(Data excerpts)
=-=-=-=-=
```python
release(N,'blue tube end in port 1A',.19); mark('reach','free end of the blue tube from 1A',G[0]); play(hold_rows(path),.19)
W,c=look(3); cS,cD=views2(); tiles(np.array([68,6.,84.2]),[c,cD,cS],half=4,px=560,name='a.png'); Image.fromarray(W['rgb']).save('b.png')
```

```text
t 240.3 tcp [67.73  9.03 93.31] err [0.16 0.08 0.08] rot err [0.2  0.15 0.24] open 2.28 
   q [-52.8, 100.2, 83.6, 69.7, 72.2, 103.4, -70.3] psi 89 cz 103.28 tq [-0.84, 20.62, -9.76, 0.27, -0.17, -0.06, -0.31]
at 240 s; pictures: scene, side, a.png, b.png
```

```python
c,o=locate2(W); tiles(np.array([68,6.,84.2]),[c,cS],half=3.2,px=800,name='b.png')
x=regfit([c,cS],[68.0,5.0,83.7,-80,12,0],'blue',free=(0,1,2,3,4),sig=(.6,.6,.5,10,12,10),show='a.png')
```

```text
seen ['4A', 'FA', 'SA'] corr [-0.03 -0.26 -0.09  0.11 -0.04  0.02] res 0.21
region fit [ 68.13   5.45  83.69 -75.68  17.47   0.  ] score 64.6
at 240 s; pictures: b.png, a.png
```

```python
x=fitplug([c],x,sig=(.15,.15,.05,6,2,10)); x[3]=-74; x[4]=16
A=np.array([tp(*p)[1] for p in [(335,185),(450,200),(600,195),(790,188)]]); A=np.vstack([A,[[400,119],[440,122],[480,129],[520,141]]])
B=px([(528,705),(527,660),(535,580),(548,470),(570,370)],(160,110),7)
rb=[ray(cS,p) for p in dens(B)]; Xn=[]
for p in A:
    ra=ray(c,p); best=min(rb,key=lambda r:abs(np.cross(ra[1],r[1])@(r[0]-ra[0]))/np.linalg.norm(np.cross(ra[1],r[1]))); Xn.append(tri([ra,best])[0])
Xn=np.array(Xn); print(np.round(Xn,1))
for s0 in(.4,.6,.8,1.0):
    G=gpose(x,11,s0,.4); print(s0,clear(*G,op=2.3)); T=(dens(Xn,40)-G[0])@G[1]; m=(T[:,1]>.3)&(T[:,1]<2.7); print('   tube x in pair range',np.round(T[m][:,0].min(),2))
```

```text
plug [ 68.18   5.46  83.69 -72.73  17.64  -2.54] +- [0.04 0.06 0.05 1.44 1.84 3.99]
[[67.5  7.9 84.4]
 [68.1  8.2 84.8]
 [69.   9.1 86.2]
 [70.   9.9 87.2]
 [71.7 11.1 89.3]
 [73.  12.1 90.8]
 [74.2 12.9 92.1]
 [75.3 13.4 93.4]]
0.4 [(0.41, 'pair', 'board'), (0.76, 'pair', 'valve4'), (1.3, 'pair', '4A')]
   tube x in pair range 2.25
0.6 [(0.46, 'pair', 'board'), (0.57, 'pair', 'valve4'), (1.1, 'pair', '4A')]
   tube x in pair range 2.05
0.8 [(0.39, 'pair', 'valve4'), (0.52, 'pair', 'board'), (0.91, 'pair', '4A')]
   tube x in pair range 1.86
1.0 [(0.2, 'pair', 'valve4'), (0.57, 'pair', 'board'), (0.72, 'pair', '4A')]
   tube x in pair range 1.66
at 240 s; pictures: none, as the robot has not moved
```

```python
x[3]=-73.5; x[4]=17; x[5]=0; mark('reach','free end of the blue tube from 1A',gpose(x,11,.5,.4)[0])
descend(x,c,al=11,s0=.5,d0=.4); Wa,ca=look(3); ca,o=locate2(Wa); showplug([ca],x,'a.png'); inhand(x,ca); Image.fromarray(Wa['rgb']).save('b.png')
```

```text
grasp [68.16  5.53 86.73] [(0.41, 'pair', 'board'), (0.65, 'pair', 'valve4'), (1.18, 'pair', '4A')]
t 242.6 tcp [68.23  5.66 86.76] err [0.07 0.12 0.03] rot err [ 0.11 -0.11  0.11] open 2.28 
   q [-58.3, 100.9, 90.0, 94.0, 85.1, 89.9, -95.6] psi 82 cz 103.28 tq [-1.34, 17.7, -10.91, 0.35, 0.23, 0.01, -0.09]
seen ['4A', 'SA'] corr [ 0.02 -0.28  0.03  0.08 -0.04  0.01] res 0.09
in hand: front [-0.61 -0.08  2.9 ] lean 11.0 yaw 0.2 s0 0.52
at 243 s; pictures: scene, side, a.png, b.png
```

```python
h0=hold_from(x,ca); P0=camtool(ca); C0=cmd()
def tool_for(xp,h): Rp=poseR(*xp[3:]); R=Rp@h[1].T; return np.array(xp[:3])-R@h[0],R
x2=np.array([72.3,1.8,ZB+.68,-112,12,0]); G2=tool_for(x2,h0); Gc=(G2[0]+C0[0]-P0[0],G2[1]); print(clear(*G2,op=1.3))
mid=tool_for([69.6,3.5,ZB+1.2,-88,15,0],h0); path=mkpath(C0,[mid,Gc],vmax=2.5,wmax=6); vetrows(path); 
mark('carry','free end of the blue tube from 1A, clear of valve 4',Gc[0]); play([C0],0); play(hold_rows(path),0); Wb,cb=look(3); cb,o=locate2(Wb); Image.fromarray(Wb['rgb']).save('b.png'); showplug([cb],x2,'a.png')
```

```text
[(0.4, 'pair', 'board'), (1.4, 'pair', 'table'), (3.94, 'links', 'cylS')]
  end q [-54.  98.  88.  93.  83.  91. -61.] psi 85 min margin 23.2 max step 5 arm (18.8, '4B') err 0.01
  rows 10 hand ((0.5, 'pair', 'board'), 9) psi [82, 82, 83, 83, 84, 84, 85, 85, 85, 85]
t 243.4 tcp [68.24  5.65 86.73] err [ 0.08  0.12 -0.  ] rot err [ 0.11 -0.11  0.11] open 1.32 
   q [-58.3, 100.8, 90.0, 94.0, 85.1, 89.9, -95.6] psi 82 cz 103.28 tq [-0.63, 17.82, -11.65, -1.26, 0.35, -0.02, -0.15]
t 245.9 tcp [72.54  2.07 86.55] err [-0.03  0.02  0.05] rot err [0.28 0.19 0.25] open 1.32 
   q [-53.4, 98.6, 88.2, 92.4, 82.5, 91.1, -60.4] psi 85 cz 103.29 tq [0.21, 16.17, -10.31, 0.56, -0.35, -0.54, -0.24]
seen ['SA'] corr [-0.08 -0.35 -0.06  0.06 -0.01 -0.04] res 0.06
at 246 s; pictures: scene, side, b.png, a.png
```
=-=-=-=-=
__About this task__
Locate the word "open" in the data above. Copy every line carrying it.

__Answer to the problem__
t 240.3 tcp [67.73  9.03 93.31] err [0.16 0.08 0.08] rot err [0.2  0.15 0.24] open 2.28 
t 242.6 tcp [68.23  5.66 86.76] err [0.07 0.12 0.03] rot err [ 0.11 -0.11  0.11] open 2.28 
t 243.4 tcp [68.24  5.65 86.73] err [ 0.08  0.12 -0.  ] rot err [ 0.11 -0.11  0.11] open 1.32 
t 245.9 tcp [72.54  2.07 86.55] err [-0.03  0.02  0.05] rot err [0.28 0.19 0.25] open 1.32 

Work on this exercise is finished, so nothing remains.